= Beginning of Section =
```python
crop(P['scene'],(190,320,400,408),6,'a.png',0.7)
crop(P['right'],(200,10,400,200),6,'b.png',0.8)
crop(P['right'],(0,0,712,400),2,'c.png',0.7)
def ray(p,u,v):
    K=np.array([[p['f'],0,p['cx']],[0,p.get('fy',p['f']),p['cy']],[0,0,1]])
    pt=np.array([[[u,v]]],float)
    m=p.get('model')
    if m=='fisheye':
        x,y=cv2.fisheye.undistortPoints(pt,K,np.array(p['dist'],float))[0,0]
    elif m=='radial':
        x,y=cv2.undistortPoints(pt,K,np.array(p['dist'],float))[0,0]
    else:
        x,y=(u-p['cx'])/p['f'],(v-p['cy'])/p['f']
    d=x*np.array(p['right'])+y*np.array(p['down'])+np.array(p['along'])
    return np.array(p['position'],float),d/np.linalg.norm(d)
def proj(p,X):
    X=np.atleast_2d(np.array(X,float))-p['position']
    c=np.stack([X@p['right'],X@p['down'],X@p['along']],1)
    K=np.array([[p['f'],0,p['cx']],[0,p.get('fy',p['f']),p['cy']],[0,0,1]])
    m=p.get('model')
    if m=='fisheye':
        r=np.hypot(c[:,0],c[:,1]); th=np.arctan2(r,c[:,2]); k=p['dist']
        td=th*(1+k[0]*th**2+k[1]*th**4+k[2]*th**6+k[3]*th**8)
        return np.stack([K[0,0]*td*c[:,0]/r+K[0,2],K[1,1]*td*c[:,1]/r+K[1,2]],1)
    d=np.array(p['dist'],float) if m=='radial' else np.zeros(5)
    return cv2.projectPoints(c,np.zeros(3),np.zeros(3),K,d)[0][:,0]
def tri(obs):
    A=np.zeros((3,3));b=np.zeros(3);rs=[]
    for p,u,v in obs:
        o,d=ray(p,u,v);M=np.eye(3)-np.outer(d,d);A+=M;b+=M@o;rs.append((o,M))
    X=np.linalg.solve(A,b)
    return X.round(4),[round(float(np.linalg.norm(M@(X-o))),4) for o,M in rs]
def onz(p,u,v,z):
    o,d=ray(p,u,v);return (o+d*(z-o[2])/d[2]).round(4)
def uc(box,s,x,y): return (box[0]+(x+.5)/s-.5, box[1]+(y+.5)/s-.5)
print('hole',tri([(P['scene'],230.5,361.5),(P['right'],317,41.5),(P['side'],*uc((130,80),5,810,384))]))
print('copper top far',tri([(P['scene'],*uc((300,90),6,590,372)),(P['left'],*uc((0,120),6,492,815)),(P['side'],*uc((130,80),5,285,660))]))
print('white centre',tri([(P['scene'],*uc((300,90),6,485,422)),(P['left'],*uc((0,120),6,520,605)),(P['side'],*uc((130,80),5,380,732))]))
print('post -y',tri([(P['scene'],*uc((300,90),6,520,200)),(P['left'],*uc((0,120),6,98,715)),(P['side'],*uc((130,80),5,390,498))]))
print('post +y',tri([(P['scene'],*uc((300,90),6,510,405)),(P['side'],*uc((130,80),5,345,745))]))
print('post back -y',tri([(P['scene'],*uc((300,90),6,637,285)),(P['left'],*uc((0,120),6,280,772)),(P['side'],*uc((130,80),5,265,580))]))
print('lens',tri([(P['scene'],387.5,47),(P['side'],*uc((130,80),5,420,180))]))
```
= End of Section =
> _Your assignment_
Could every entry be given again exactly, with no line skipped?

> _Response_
```python
crop(P['scene'],(190,320,400,408),6,'a.png',0.7)
crop(P['right'],(200,10,400,200),6,'b.png',0.8)
crop(P['right'],(0,0,712,400),2,'c.png',0.7)
def ray(p,u,v):
    K=np.array([[p['f'],0,p['cx']],[0,p.get('fy',p['f']),p['cy']],[0,0,1]])
    pt=np.array([[[u,v]]],float)
    m=p.get('model')
    if m=='fisheye':
        x,y=cv2.fisheye.undistortPoints(pt,K,np.array(p['dist'],float))[0,0]
    elif m=='radial':
        x,y=cv2.undistortPoints(pt,K,np.array(p['dist'],float))[0,0]
    else:
        x,y=(u-p['cx'])/p['f'],(v-p['cy'])/p['f']
    d=x*np.array(p['right'])+y*np.array(p['down'])+np.array(p['along'])
    return np.array(p['position'],float),d/np.linalg.norm(d)
def proj(p,X):
    X=np.atleast_2d(np.array(X,float))-p['position']
    c=np.stack([X@p['right'],X@p['down'],X@p['along']],1)
    K=np.array([[p['f'],0,p['cx']],[0,p.get('fy',p['f']),p['cy']],[0,0,1]])
    m=p.get('model')
    if m=='fisheye':
        r=np.hypot(c[:,0],c[:,1]); th=np.arctan2(r,c[:,2]); k=p['dist']
        td=th*(1+k[0]*th**2+k[1]*th**4+k[2]*th**6+k[3]*th**8)
        return np.stack([K[0,0]*td*c[:,0]/r+K[0,2],K[1,1]*td*c[:,1]/r+K[1,2]],1)
    d=np.array(p['dist'],float) if m=='radial' else np.zeros(5)
    return cv2.projectPoints(c,np.zeros(3),np.zeros(3),K,d)[0][:,0]
def tri(obs):
    A=np.zeros((3,3));b=np.zeros(3);rs=[]
    for p,u,v in obs:
        o,d=ray(p,u,v);M=np.eye(3)-np.outer(d,d);A+=M;b+=M@o;rs.append((o,M))
    X=np.linalg.solve(A,b)
    return X.round(4),[round(float(np.linalg.norm(M@(X-o))),4) for o,M in rs]
def onz(p,u,v,z):
    o,d=ray(p,u,v);return (o+d*(z-o[2])/d[2]).round(4)
def uc(box,s,x,y): return (box[0]+(x+.5)/s-.5, box[1]+(y+.5)/s-.5)
print('hole',tri([(P['scene'],230.5,361.5),(P['right'],317,41.5),(P['side'],*uc((130,80),5,810,384))]))
print('copper top far',tri([(P['scene'],*uc((300,90),6,590,372)),(P['left'],*uc((0,120),6,492,815)),(P['side'],*uc((130,80),5,285,660))]))
print('white centre',tri([(P['scene'],*uc((300,90),6,485,422)),(P['left'],*uc((0,120),6,520,605)),(P['side'],*uc((130,80),5,380,732))]))
print('post -y',tri([(P['scene'],*uc((300,90),6,520,200)),(P['left'],*uc((0,120),6,98,715)),(P['side'],*uc((130,80),5,390,498))]))
print('post +y',tri([(P['scene'],*uc((300,90),6,510,405)),(P['side'],*uc((130,80),5,345,745))]))
print('post back -y',tri([(P['scene'],*uc((300,90),6,637,285)),(P['left'],*uc((0,120),6,280,772)),(P['side'],*uc((130,80),5,265,580))]))
print('lens',tri([(P['scene'],387.5,47),(P['side'],*uc((130,80),5,420,180))]))
```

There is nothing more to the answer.